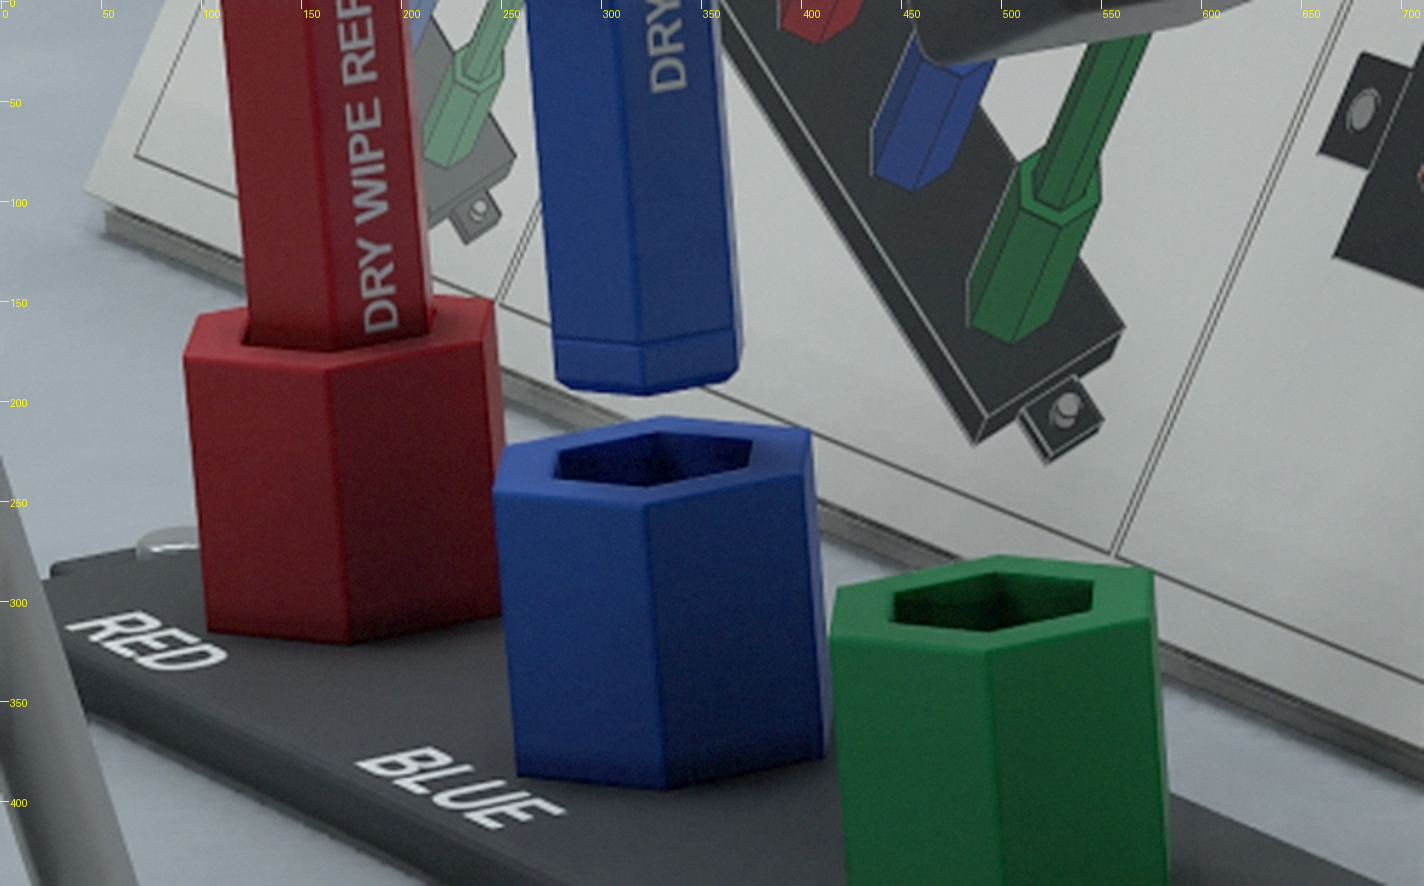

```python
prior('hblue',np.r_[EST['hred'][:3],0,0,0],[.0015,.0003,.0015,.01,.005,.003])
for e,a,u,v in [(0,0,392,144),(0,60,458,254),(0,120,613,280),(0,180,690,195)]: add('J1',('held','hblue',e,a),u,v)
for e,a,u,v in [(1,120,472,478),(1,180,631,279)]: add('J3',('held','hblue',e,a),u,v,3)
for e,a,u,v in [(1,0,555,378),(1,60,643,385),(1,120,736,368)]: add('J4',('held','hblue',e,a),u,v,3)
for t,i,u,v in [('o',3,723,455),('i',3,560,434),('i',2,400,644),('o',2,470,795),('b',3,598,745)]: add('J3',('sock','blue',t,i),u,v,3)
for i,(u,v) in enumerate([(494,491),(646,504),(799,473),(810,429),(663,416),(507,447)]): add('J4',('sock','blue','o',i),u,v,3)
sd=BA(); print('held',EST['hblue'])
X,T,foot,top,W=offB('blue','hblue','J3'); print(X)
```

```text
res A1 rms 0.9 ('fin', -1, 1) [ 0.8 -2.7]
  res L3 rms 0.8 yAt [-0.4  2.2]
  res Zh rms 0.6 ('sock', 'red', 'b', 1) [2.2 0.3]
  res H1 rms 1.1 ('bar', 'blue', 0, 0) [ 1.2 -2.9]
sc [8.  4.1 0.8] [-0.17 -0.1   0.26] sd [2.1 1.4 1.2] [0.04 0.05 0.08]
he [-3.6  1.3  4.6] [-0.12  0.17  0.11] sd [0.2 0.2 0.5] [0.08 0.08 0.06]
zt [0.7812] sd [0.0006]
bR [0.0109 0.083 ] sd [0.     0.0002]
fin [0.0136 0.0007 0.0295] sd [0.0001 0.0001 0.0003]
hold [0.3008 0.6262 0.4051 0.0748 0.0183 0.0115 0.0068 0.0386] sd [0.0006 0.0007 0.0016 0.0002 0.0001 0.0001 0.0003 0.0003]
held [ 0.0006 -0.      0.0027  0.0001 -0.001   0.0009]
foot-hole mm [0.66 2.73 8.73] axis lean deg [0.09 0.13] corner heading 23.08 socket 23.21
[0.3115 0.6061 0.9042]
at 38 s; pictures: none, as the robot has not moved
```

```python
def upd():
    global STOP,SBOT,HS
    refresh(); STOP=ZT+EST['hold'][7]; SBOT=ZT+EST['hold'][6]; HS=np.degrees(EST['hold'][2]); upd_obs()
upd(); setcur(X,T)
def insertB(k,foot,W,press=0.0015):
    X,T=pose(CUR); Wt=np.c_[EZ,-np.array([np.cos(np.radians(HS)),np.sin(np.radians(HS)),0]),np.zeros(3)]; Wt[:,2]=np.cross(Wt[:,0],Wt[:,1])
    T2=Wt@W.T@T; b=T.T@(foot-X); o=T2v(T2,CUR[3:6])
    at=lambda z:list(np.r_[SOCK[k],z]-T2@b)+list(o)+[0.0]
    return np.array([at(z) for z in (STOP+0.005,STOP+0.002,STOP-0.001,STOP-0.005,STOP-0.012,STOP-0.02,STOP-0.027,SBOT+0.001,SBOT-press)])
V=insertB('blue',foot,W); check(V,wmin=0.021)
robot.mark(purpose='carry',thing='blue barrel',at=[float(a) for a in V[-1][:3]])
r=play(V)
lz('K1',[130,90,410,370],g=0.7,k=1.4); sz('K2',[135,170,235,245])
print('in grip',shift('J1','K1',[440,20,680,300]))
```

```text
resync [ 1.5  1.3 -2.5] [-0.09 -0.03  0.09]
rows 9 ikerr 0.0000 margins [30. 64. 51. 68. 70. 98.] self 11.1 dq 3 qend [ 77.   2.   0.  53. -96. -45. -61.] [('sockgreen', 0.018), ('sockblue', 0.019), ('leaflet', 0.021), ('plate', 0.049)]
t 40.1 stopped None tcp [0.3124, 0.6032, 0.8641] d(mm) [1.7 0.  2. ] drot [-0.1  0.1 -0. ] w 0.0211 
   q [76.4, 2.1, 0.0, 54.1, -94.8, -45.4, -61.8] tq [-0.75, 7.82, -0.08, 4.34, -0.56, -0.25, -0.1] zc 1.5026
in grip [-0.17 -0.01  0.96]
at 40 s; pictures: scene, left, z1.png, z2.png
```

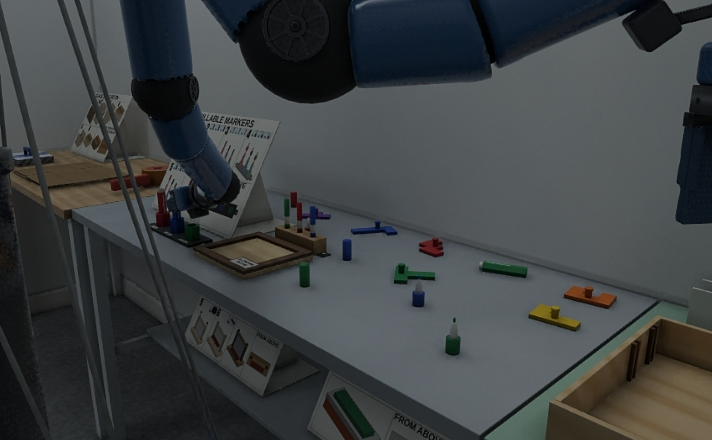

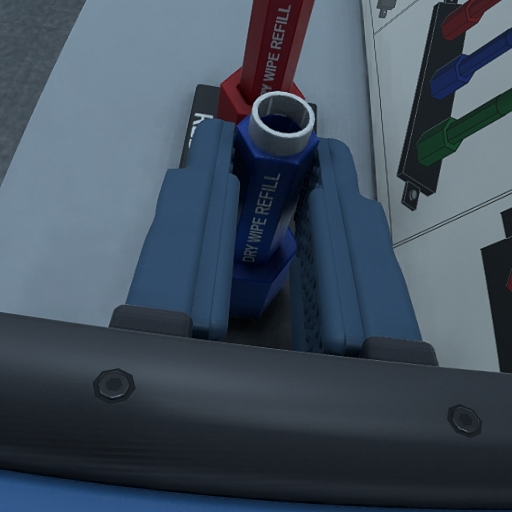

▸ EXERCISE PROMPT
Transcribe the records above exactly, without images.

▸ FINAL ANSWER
```python
prior('hblue',np.r_[EST['hred'][:3],0,0,0],[.0015,.0003,.0015,.01,.005,.003])
for e,a,u,v in [(0,0,392,144),(0,60,458,254),(0,120,613,280),(0,180,690,195)]: add('J1',('held','hblue',e,a),u,v)
for e,a,u,v in [(1,120,472,478),(1,180,631,279)]: add('J3',('held','hblue',e,a),u,v,3)
for e,a,u,v in [(1,0,555,378),(1,60,643,385),(1,120,736,368)]: add('J4',('held','hblue',e,a),u,v,3)
for t,i,u,v in [('o',3,723,455),('i',3,560,434),('i',2,400,644),('o',2,470,795),('b',3,598,745)]: add('J3',('sock','blue',t,i),u,v,3)
for i,(u,v) in enumerate([(494,491),(646,504),(799,473),(810,429),(663,416),(507,447)]): add('J4',('sock','blue','o',i),u,v,3)
sd=BA(); print('held',EST['hblue'])
X,T,foot,top,W=offB('blue','hblue','J3'); print(X)
```

```text
res A1 rms 0.9 ('fin', -1, 1) [ 0.8 -2.7]
  res L3 rms 0.8 yAt [-0.4  2.2]
  res Zh rms 0.6 ('sock', 'red', 'b', 1) [2.2 0.3]
  res H1 rms 1.1 ('bar', 'blue', 0, 0) [ 1.2 -2.9]
sc [8.  4.1 0.8] [-0.17 -0.1   0.26] sd [2.1 1.4 1.2] [0.04 0.05 0.08]
he [-3.6  1.3  4.6] [-0.12  0.17  0.11] sd [0.2 0.2 0.5] [0.08 0.08 0.06]
zt [0.7812] sd [0.0006]
bR [0.0109 0.083 ] sd [0.     0.0002]
fin [0.0136 0.0007 0.0295] sd [0.0001 0.0001 0.0003]
hold [0.3008 0.6262 0.4051 0.0748 0.0183 0.0115 0.0068 0.0386] sd [0.0006 0.0007 0.0016 0.0002 0.0001 0.0001 0.0003 0.0003]
held [ 0.0006 -0.      0.0027  0.0001 -0.001   0.0009]
foot-hole mm [0.66 2.73 8.73] axis lean deg [0.09 0.13] corner heading 23.08 socket 23.21
[0.3115 0.6061 0.9042]
at 38 s; pictures: none, as the robot has not moved
```

```python
def upd():
    global STOP,SBOT,HS
    refresh(); STOP=ZT+EST['hold'][7]; SBOT=ZT+EST['hold'][6]; HS=np.degrees(EST['hold'][2]); upd_obs()
upd(); setcur(X,T)
def insertB(k,foot,W,press=0.0015):
    X,T=pose(CUR); Wt=np.c_[EZ,-np.array([np.cos(np.radians(HS)),np.sin(np.radians(HS)),0]),np.zeros(3)]; Wt[:,2]=np.cross(Wt[:,0],Wt[:,1])
    T2=Wt@W.T@T; b=T.T@(foot-X); o=T2v(T2,CUR[3:6])
    at=lambda z:list(np.r_[SOCK[k],z]-T2@b)+list(o)+[0.0]
    return np.array([at(z) for z in (STOP+0.005,STOP+0.002,STOP-0.001,STOP-0.005,STOP-0.012,STOP-0.02,STOP-0.027,SBOT+0.001,SBOT-press)])
V=insertB('blue',foot,W); check(V,wmin=0.021)
robot.mark(purpose='carry',thing='blue barrel',at=[float(a) for a in V[-1][:3]])
r=play(V)
lz('K1',[130,90,410,370],g=0.7,k=1.4); sz('K2',[135,170,235,245])
print('in grip',shift('J1','K1',[440,20,680,300]))
```

```text
resync [ 1.5  1.3 -2.5] [-0.09 -0.03  0.09]
rows 9 ikerr 0.0000 margins [30. 64. 51. 68. 70. 98.] self 11.1 dq 3 qend [ 77.   2.   0.  53. -96. -45. -61.] [('sockgreen', 0.018), ('sockblue', 0.019), ('leaflet', 0.021), ('plate', 0.049)]
t 40.1 stopped None tcp [0.3124, 0.6032, 0.8641] d(mm) [1.7 0.  2. ] drot [-0.1  0.1 -0. ] w 0.0211 
   q [76.4, 2.1, 0.0, 54.1, -94.8, -45.4, -61.8] tq [-0.75, 7.82, -0.08, 4.34, -0.56, -0.25, -0.1] zc 1.5026
in grip [-0.17 -0.01  0.96]
at 40 s; pictures: scene, left, z1.png, z2.png
```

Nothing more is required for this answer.